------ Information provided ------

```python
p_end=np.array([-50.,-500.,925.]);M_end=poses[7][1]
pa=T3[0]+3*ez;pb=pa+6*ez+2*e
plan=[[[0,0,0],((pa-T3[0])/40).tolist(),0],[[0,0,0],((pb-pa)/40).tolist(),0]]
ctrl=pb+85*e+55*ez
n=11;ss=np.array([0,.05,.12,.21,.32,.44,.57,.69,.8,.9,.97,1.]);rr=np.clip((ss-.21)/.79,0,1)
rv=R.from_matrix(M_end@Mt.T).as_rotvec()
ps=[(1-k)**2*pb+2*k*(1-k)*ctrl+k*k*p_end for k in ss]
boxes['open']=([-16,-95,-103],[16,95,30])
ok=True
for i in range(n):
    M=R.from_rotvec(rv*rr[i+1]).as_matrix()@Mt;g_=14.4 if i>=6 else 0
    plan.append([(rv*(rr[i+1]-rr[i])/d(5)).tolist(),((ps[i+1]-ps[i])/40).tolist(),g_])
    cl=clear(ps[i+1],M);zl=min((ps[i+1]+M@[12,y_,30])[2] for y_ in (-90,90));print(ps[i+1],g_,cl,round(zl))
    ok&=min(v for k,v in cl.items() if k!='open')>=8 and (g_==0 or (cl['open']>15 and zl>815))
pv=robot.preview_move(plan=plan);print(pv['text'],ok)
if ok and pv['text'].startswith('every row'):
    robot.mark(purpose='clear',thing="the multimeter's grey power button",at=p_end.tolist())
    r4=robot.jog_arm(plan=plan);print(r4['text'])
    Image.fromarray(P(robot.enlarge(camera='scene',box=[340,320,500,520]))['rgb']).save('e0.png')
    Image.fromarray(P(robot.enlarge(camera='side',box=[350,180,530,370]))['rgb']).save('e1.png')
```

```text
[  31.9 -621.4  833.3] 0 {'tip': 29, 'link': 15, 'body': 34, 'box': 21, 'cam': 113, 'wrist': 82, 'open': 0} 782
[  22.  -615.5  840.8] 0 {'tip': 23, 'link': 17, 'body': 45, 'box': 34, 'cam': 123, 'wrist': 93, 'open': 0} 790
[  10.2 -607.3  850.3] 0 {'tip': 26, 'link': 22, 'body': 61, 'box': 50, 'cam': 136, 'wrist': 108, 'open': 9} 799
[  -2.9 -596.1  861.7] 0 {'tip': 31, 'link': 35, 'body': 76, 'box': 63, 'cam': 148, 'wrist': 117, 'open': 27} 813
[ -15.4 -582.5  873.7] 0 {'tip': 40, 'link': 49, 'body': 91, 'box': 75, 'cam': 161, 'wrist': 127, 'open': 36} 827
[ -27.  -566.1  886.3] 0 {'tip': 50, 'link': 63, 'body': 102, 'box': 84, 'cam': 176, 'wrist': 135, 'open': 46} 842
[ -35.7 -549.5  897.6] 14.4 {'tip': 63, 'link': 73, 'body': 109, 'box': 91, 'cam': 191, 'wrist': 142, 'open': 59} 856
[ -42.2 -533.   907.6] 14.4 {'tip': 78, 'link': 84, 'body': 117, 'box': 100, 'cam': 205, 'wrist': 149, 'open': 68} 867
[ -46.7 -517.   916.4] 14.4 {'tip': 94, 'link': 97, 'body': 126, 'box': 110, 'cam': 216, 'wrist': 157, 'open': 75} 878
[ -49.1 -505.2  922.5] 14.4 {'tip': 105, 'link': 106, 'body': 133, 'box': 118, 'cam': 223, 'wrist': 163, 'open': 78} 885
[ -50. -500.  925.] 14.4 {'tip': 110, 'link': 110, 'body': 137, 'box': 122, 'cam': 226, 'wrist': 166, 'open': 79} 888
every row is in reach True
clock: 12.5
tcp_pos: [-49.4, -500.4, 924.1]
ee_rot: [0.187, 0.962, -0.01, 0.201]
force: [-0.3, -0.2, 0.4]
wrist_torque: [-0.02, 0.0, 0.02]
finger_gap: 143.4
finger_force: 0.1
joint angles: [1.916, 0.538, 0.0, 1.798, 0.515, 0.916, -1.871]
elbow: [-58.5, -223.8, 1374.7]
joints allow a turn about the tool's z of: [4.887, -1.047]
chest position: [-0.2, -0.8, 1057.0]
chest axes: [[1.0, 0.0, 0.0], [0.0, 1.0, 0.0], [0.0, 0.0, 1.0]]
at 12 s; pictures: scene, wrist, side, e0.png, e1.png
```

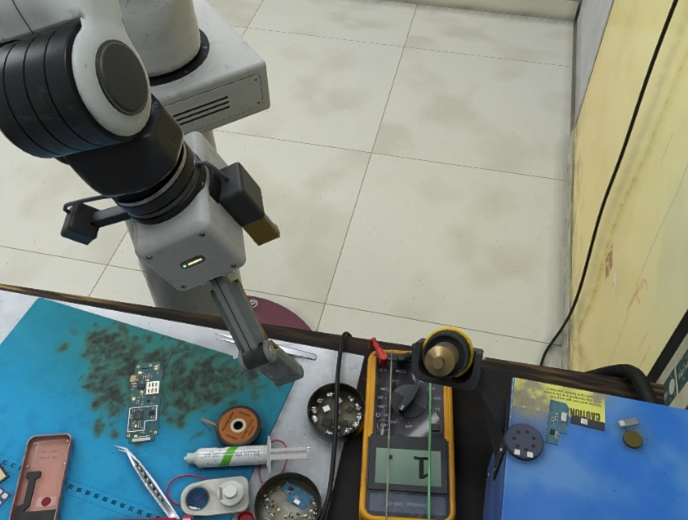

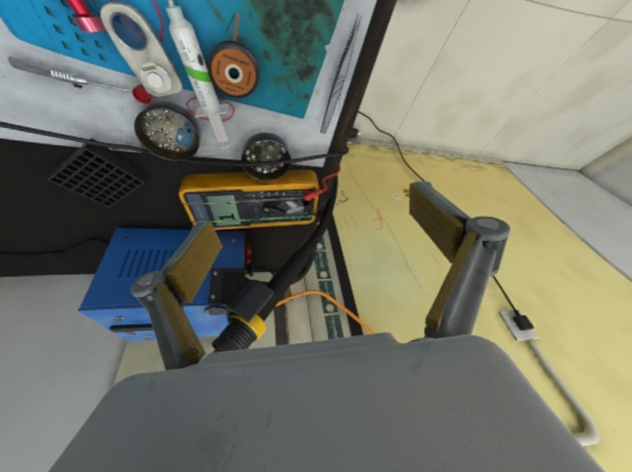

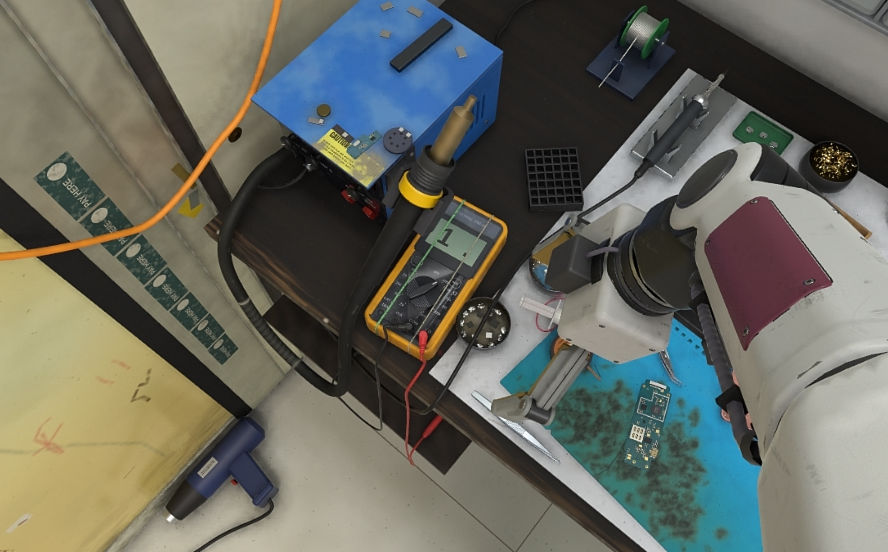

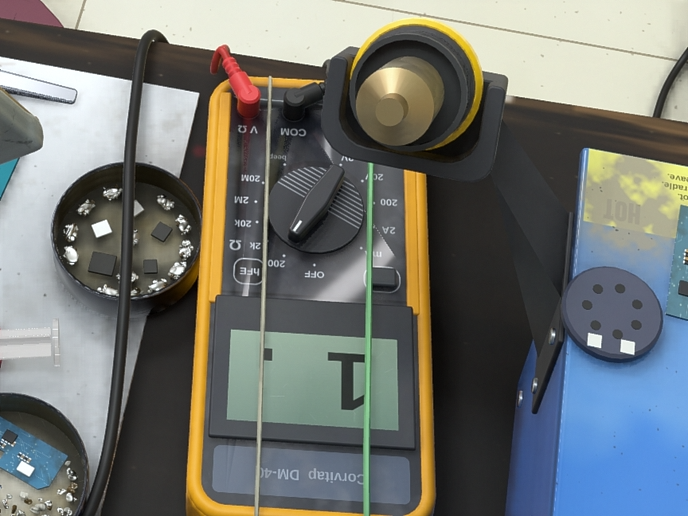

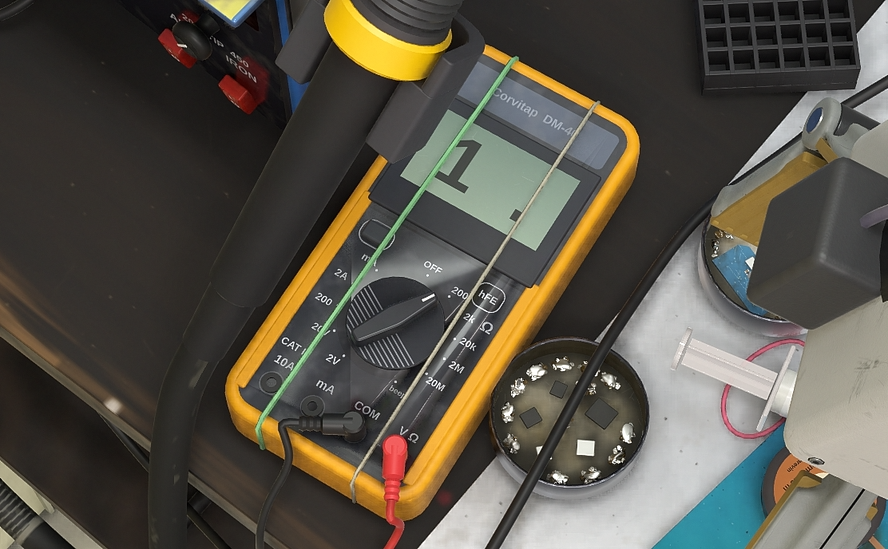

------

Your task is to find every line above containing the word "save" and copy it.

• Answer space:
    Image.fromarray(P(robot.enlarge(camera='scene',box=[340,320,500,520]))['rgb']).save('e0.png')
    Image.fromarray(P(robot.enlarge(camera='side',box=[350,180,530,370]))['rgb']).save('e1.png')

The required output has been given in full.